What Are the Values of c and d for This Precalculus Limit Problem?

[Lennie Oswald]

Homework Statement

limit as x approaches 2 of [ (x^2-cx+d)/(x^2-4) ] = 3. What is the value of c and d?

Homework Equations

Limits

The Attempt at a Solution

I tried cross multiplying to get (x^2 - cx + d) = 3x^2 - 12, and I was thinking of moving combining like terms and maybe factoring but I can't ever seem to get the right answer.

 

[Mark44]

Homework Statement

limit as x approaches 2 of [ (x^2-cx+d)/(x^2-4) ] = 3. What is the value of c and d?

Homework Equations

Limits

The Attempt at a Solution

I tried cross multiplying to get (x^2 - cx + d) = 3x^2 - 12, and I was thinking of moving combining like terms and maybe factoring but I can't ever seem to get the right answer.
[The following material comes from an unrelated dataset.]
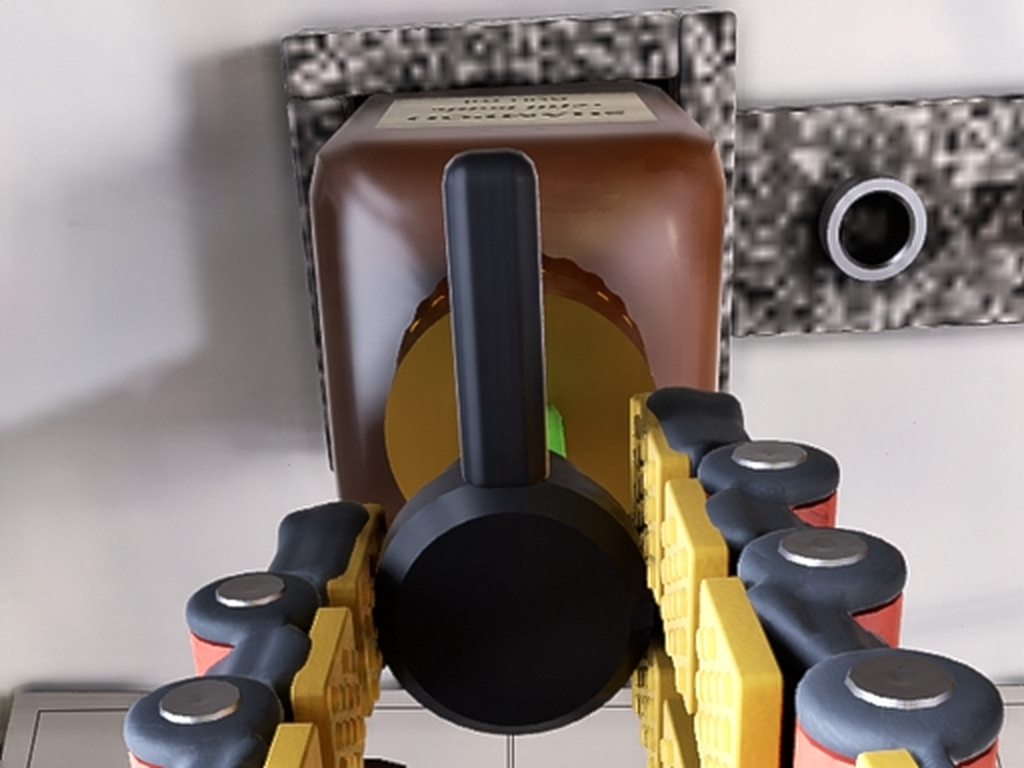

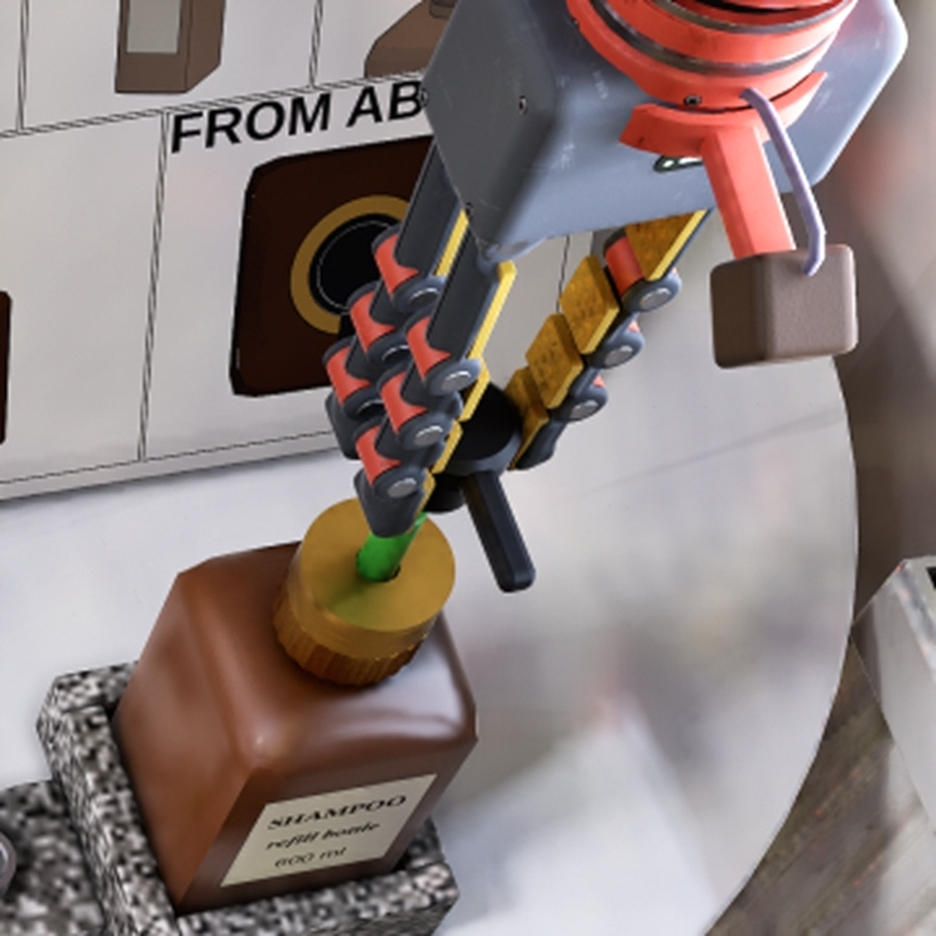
The denominator factors into (x - 2)(x + 2). If you assume that the numerator also has a factor of either x + 2 or x - 2, what would the other factor have to be to result in a limit of 3? An educated guess or two will be helpful.

 

[Molar]

@Mark44
Just for curiosity, can we apply L' hospital's rule here, assuming the numerator to be 0 when x→2 ?

 

[Mark44]

@Mark44
Just for curiosity, can we apply L' hospital's rule here, assuming the numerator to be 0 when x→2 ?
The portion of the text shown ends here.